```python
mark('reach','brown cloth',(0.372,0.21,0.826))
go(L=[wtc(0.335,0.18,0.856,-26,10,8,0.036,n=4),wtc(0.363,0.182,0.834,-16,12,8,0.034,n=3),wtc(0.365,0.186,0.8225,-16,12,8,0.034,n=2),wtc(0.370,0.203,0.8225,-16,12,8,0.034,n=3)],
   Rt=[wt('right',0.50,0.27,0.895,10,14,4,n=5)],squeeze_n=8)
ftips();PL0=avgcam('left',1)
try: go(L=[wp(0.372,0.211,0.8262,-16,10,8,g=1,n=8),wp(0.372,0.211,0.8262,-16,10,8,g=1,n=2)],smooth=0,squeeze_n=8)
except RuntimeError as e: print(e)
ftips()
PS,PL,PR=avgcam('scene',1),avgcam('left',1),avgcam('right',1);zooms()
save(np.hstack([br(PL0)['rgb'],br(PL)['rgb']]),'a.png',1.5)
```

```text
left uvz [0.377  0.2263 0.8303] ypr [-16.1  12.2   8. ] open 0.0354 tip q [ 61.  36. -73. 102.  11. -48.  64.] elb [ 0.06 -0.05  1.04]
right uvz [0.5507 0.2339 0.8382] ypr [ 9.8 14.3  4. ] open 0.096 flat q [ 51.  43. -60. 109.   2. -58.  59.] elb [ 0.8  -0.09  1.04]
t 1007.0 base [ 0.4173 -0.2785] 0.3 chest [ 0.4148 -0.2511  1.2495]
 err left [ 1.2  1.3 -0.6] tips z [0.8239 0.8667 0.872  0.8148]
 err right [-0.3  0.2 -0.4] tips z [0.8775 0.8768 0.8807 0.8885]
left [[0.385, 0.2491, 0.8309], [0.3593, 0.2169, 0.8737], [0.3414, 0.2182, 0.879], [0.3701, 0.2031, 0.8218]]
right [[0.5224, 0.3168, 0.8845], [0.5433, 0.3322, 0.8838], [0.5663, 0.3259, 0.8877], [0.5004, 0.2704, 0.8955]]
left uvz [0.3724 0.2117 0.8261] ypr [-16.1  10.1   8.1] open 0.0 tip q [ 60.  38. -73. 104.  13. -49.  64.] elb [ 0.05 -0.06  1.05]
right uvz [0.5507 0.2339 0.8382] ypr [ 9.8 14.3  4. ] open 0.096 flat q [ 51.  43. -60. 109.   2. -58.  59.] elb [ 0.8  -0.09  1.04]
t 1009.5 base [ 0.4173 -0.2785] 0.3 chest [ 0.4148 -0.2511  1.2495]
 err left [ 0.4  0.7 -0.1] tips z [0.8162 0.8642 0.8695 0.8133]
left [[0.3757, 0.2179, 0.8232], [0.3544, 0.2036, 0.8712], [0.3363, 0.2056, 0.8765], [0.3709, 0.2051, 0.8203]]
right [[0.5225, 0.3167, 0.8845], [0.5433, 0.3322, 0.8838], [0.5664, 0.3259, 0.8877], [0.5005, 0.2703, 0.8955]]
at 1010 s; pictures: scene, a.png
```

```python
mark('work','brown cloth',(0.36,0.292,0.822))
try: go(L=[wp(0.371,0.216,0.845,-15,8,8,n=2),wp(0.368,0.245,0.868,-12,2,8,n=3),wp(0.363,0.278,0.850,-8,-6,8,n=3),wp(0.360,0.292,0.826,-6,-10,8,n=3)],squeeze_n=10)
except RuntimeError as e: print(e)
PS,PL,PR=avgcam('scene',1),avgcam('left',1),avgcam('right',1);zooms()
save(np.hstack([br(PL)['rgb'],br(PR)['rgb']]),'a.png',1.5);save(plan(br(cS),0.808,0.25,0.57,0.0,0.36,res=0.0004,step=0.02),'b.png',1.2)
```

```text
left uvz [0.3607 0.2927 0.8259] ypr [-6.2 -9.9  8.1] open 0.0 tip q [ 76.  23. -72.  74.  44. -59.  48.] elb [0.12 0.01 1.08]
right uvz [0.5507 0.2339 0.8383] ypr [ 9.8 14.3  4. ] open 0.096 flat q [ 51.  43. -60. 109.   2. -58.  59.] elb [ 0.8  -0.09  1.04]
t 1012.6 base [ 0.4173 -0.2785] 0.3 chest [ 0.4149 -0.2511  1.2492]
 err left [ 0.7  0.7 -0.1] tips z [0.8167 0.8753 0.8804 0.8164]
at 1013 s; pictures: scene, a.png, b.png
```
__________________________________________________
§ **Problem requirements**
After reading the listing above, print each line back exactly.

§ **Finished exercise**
```python
mark('reach','brown cloth',(0.372,0.21,0.826))
go(L=[wtc(0.335,0.18,0.856,-26,10,8,0.036,n=4),wtc(0.363,0.182,0.834,-16,12,8,0.034,n=3),wtc(0.365,0.186,0.8225,-16,12,8,0.034,n=2),wtc(0.370,0.203,0.8225,-16,12,8,0.034,n=3)],
   Rt=[wt('right',0.50,0.27,0.895,10,14,4,n=5)],squeeze_n=8)
ftips();PL0=avgcam('left',1)
try: go(L=[wp(0.372,0.211,0.8262,-16,10,8,g=1,n=8),wp(0.372,0.211,0.8262,-16,10,8,g=1,n=2)],smooth=0,squeeze_n=8)
except RuntimeError as e: print(e)
ftips()
PS,PL,PR=avgcam('scene',1),avgcam('left',1),avgcam('right',1);zooms()
save(np.hstack([br(PL0)['rgb'],br(PL)['rgb']]),'a.png',1.5)
```

```text
left uvz [0.377  0.2263 0.8303] ypr [-16.1  12.2   8. ] open 0.0354 tip q [ 61.  36. -73. 102.  11. -48.  64.] elb [ 0.06 -0.05  1.04]
right uvz [0.5507 0.2339 0.8382] ypr [ 9.8 14.3  4. ] open 0.096 flat q [ 51.  43. -60. 109.   2. -58.  59.] elb [ 0.8  -0.09  1.04]
t 1007.0 base [ 0.4173 -0.2785] 0.3 chest [ 0.4148 -0.2511  1.2495]
 err left [ 1.2  1.3 -0.6] tips z [0.8239 0.8667 0.872  0.8148]
 err right [-0.3  0.2 -0.4] tips z [0.8775 0.8768 0.8807 0.8885]
left [[0.385, 0.2491, 0.8309], [0.3593, 0.2169, 0.8737], [0.3414, 0.2182, 0.879], [0.3701, 0.2031, 0.8218]]
right [[0.5224, 0.3168, 0.8845], [0.5433, 0.3322, 0.8838], [0.5663, 0.3259, 0.8877], [0.5004, 0.2704, 0.8955]]
left uvz [0.3724 0.2117 0.8261] ypr [-16.1  10.1   8.1] open 0.0 tip q [ 60.  38. -73. 104.  13. -49.  64.] elb [ 0.05 -0.06  1.05]
right uvz [0.5507 0.2339 0.8382] ypr [ 9.8 14.3  4. ] open 0.096 flat q [ 51.  43. -60. 109.   2. -58.  59.] elb [ 0.8  -0.09  1.04]
t 1009.5 base [ 0.4173 -0.2785] 0.3 chest [ 0.4148 -0.2511  1.2495]
 err left [ 0.4  0.7 -0.1] tips z [0.8162 0.8642 0.8695 0.8133]
left [[0.3757, 0.2179, 0.8232], [0.3544, 0.2036, 0.8712], [0.3363, 0.2056, 0.8765], [0.3709, 0.2051, 0.8203]]
right [[0.5225, 0.3167, 0.8845], [0.5433, 0.3322, 0.8838], [0.5664, 0.3259, 0.8877], [0.5005, 0.2703, 0.8955]]
at 1010 s; pictures: scene, a.png
```

```python
mark('work','brown cloth',(0.36,0.292,0.822))
try: go(L=[wp(0.371,0.216,0.845,-15,8,8,n=2),wp(0.368,0.245,0.868,-12,2,8,n=3),wp(0.363,0.278,0.850,-8,-6,8,n=3),wp(0.360,0.292,0.826,-6,-10,8,n=3)],squeeze_n=10)
except RuntimeError as e: print(e)
PS,PL,PR=avgcam('scene',1),avgcam('left',1),avgcam('right',1);zooms()
save(np.hstack([br(PL)['rgb'],br(PR)['rgb']]),'a.png',1.5);save(plan(br(cS),0.808,0.25,0.57,0.0,0.36,res=0.0004,step=0.02),'b.png',1.2)
```

```text
left uvz [0.3607 0.2927 0.8259] ypr [-6.2 -9.9  8.1] open 0.0 tip q [ 76.  23. -72.  74.  44. -59.  48.] elb [0.12 0.01 1.08]
right uvz [0.5507 0.2339 0.8383] ypr [ 9.8 14.3  4. ] open 0.096 flat q [ 51.  43. -60. 109.   2. -58.  59.] elb [ 0.8  -0.09  1.04]
t 1012.6 base [ 0.4173 -0.2785] 0.3 chest [ 0.4149 -0.2511  1.2492]
 err left [ 0.7  0.7 -0.1] tips z [0.8167 0.8753 0.8804 0.8164]
at 1013 s; pictures: scene, a.png, b.png
```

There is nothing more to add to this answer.